2023年4月13日木曜日

ヨハネvsヘロデ

 それから二人はいよいよヘロデの宮殿に赴きます。ヘロデの容貌がこんなふうに描写されてます。ちょっと失礼して

 かれは黒々とした豊かな髭をたくわえていた。だがその眼は真心というようなものを少しも湛えてはいなかった。鷲のように鋭い目は、むしろ狡猾な性格を表していた。鋭く曲がった鉤鼻は、何事も嗅ぎ漏らすまいとするかのように鼻孔を膨らませていた。

 悪役の人相ですね。さて、いよいよヨハネとヘロデの対決です。
 ヘロデはヨハネを尊大な態度で迎えます。ヨハネは歯に衣着せぬ言葉の刃でヘロデの不倫を責めます。
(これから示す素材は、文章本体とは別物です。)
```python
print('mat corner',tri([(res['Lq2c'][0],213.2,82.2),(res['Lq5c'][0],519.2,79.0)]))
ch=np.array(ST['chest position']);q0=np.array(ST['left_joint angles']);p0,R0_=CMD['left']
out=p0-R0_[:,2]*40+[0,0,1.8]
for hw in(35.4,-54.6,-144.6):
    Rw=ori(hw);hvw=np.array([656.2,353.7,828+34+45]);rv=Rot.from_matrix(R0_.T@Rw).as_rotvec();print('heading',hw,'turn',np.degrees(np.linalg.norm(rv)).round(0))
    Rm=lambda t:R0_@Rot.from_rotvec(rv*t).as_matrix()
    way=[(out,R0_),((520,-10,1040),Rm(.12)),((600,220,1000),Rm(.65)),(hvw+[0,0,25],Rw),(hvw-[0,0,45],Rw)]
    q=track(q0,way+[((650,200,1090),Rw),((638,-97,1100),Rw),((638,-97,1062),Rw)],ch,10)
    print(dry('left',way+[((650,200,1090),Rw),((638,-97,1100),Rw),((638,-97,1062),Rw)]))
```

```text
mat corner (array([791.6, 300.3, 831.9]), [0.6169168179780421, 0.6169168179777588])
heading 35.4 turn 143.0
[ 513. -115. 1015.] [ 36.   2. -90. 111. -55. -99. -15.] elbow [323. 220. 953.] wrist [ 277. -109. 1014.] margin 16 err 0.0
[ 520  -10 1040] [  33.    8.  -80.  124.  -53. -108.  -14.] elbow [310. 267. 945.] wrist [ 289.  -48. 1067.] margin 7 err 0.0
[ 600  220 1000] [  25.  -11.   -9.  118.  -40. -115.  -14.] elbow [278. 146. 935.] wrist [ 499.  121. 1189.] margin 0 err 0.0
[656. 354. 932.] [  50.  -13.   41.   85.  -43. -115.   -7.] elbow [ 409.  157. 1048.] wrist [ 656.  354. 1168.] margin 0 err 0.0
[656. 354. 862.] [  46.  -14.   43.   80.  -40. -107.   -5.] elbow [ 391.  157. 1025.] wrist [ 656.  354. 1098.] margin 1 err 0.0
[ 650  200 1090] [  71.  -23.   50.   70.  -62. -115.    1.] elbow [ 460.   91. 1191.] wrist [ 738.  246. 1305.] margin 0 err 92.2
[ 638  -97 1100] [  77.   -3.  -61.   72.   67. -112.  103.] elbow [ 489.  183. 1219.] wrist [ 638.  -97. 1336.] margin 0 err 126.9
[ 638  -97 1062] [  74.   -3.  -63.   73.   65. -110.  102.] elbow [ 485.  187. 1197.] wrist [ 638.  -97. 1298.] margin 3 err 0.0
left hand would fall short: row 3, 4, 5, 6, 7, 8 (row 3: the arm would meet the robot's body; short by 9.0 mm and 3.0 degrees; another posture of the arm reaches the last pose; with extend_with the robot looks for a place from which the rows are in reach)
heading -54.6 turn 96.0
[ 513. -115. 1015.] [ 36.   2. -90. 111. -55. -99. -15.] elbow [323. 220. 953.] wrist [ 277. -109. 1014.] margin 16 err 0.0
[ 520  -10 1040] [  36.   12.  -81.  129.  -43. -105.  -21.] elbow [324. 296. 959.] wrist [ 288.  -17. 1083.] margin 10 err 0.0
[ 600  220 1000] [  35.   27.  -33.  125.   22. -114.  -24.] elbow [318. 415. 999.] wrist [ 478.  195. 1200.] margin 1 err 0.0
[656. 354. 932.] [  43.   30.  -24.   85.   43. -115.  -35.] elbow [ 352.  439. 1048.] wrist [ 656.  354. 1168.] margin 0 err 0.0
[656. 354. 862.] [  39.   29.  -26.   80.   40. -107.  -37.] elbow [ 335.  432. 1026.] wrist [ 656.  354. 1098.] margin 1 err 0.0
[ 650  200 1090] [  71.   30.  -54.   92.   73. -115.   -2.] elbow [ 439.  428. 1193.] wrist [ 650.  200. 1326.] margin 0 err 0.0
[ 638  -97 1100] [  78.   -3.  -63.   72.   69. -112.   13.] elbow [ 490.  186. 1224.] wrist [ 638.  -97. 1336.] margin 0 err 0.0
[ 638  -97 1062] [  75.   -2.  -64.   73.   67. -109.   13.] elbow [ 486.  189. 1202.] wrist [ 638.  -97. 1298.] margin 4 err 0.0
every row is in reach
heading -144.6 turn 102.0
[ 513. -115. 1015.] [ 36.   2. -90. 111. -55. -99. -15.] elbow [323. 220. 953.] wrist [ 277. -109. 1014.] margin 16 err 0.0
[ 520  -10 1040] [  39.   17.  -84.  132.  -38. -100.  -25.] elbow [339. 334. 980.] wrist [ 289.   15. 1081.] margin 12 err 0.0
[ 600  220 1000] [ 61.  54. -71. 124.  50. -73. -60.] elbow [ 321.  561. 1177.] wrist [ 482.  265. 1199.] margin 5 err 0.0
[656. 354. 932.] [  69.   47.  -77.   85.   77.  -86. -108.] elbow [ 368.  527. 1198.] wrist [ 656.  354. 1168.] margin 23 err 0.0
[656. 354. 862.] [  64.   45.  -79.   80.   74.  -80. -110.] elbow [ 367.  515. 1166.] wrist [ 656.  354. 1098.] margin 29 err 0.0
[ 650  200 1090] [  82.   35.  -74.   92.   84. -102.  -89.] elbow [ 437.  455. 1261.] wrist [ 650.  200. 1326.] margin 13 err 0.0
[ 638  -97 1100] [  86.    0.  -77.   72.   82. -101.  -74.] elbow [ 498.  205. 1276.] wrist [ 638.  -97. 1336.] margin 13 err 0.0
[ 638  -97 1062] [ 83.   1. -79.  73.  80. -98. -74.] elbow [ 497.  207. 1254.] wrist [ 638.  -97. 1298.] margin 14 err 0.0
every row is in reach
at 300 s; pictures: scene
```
さすがのヘロデも白を切りとおすことはできません。そこでこんな泣き言(ヘロデは気づいてないようですけど)を言います。「女を愛したこともないおまえに何がわかるというのだ。……おれとてどれほど苦しんだことか、おまえなどにはわかるまい」
 これってダメ男のセリフですよね。勝手にしなさい、って呆れます。だからヨハネに「おもえはそれでも領主か」って突っ込まれるんです。
 そう言われてヘロデは怒り出します。そして部下に命じてヨハネを逮捕させます。でもこれってヨハネが仕掛けたことかもしれません。きっとこれも「神の筋書き」なんでしょう。